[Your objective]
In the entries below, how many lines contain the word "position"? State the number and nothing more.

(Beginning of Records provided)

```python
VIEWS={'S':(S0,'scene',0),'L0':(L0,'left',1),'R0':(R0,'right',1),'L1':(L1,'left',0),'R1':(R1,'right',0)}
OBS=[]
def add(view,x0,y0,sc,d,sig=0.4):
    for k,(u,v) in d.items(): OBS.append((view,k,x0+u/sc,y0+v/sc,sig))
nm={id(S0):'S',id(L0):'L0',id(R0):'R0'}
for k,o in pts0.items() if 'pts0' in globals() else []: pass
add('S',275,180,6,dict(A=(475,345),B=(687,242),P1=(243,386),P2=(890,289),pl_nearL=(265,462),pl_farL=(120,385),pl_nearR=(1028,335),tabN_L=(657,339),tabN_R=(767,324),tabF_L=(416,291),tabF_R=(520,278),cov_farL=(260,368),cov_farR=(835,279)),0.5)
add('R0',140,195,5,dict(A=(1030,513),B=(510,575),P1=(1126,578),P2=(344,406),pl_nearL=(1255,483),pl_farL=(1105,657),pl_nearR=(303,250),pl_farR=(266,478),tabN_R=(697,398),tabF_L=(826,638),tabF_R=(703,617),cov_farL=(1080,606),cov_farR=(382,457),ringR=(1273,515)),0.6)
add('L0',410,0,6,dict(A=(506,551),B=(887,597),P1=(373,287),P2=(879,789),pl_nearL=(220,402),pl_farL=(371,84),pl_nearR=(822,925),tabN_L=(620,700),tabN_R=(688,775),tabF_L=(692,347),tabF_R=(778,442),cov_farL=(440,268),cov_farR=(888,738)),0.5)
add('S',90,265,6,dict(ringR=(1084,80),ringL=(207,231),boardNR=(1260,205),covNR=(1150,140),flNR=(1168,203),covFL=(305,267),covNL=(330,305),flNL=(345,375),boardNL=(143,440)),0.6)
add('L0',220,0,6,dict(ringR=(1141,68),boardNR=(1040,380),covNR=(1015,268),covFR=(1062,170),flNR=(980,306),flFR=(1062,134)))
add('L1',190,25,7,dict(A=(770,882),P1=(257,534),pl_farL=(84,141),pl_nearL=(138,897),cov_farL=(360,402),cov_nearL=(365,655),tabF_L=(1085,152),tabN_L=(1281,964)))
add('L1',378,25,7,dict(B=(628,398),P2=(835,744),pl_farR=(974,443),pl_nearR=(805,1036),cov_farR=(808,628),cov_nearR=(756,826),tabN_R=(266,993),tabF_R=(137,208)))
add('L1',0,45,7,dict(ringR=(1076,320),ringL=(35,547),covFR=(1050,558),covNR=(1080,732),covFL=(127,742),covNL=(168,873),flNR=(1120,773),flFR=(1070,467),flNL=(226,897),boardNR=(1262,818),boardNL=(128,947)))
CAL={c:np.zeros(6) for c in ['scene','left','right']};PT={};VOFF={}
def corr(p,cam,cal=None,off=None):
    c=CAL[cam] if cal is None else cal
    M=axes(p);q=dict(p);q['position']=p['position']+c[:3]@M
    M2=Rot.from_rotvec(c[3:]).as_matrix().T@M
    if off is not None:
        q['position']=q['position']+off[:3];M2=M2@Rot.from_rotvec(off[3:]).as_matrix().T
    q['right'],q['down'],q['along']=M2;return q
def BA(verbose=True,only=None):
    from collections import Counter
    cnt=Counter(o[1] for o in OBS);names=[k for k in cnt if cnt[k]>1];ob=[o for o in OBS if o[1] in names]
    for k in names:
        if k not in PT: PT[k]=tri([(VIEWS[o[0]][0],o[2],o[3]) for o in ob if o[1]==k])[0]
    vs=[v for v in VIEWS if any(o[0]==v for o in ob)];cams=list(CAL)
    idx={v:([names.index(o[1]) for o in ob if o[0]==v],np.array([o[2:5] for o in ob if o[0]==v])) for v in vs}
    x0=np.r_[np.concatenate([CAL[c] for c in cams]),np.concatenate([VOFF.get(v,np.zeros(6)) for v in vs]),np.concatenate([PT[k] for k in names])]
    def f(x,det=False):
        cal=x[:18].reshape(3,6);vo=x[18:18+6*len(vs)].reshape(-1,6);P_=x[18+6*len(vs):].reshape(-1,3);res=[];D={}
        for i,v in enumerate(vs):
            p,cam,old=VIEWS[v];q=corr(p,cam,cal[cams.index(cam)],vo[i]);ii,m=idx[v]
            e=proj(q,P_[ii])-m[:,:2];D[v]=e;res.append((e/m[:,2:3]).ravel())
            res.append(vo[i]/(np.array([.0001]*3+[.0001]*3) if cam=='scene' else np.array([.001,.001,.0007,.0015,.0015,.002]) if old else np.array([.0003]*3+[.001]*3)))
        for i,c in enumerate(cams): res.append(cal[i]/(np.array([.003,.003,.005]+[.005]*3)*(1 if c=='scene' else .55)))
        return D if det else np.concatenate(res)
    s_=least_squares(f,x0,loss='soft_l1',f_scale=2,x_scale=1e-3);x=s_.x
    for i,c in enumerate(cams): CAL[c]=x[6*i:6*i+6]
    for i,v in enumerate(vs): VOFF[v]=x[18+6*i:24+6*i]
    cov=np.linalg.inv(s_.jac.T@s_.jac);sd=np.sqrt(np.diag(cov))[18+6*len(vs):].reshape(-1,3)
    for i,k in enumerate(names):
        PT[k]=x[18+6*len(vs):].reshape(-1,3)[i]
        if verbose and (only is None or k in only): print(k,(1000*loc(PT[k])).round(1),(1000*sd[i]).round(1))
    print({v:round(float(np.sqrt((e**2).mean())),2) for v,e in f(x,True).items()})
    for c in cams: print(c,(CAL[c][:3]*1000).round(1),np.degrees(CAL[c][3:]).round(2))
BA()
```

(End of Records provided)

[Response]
2